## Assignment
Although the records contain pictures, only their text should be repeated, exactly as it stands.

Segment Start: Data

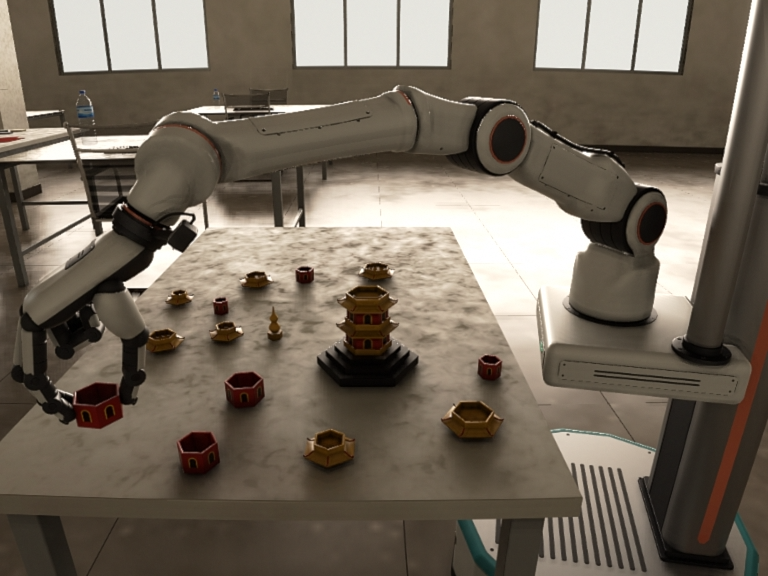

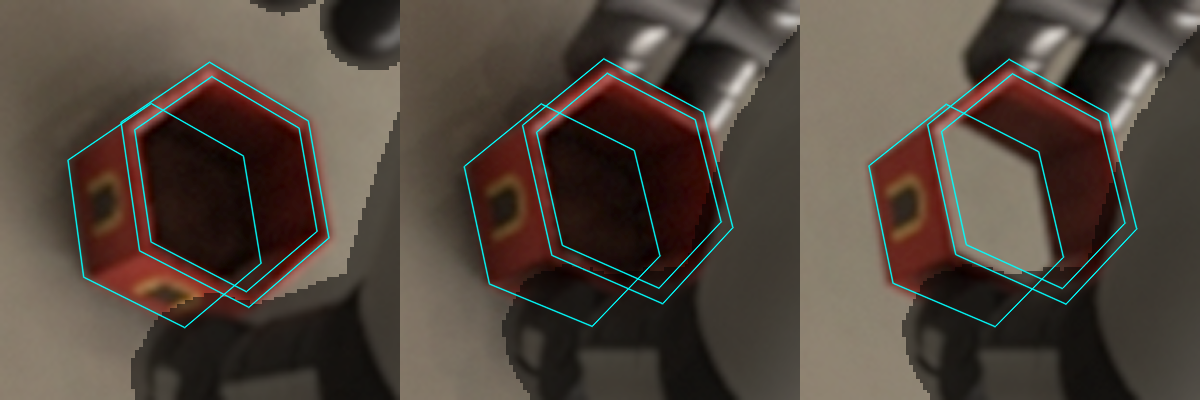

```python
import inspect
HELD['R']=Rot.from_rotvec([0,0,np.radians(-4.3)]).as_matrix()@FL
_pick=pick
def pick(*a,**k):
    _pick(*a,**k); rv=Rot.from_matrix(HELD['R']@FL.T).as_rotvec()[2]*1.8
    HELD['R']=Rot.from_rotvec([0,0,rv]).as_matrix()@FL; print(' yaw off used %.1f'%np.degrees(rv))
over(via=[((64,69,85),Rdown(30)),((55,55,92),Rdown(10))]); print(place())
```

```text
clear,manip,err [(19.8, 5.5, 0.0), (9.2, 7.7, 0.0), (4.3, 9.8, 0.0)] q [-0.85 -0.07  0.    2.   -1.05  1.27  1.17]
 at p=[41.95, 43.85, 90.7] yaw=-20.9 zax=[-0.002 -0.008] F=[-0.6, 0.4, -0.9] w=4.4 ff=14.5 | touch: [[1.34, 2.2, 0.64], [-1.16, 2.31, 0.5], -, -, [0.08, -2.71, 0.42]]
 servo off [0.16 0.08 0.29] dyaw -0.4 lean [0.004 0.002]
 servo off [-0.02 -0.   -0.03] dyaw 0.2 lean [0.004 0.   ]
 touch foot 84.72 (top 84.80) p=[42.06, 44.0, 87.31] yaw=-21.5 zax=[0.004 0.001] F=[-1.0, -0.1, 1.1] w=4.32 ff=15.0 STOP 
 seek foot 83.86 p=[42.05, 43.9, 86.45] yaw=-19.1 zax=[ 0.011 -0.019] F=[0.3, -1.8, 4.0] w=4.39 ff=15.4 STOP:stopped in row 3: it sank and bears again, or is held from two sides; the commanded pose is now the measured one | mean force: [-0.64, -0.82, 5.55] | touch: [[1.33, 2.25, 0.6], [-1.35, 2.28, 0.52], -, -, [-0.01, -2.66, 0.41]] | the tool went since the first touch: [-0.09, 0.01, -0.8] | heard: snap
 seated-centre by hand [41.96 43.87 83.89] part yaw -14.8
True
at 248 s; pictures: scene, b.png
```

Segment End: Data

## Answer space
```python
import inspect
HELD['R']=Rot.from_rotvec([0,0,np.radians(-4.3)]).as_matrix()@FL
_pick=pick
def pick(*a,**k):
    _pick(*a,**k); rv=Rot.from_matrix(HELD['R']@FL.T).as_rotvec()[2]*1.8
    HELD['R']=Rot.from_rotvec([0,0,rv]).as_matrix()@FL; print(' yaw off used %.1f'%np.degrees(rv))
over(via=[((64,69,85),Rdown(30)),((55,55,92),Rdown(10))]); print(place())
```

```text
clear,manip,err [(19.8, 5.5, 0.0), (9.2, 7.7, 0.0), (4.3, 9.8, 0.0)] q [-0.85 -0.07  0.    2.   -1.05  1.27  1.17]
 at p=[41.95, 43.85, 90.7] yaw=-20.9 zax=[-0.002 -0.008] F=[-0.6, 0.4, -0.9] w=4.4 ff=14.5 | touch: [[1.34, 2.2, 0.64], [-1.16, 2.31, 0.5], -, -, [0.08, -2.71, 0.42]]
 servo off [0.16 0.08 0.29] dyaw -0.4 lean [0.004 0.002]
 servo off [-0.02 -0.   -0.03] dyaw 0.2 lean [0.004 0.   ]
 touch foot 84.72 (top 84.80) p=[42.06, 44.0, 87.31] yaw=-21.5 zax=[0.004 0.001] F=[-1.0, -0.1, 1.1] w=4.32 ff=15.0 STOP 
 seek foot 83.86 p=[42.05, 43.9, 86.45] yaw=-19.1 zax=[ 0.011 -0.019] F=[0.3, -1.8, 4.0] w=4.39 ff=15.4 STOP:stopped in row 3: it sank and bears again, or is held from two sides; the commanded pose is now the measured one | mean force: [-0.64, -0.82, 5.55] | touch: [[1.33, 2.25, 0.6], [-1.35, 2.28, 0.52], -, -, [-0.01, -2.66, 0.41]] | the tool went since the first touch: [-0.09, 0.01, -0.8] | heard: snap
 seated-centre by hand [41.96 43.87 83.89] part yaw -14.8
True
at 248 s; pictures: scene, b.png
```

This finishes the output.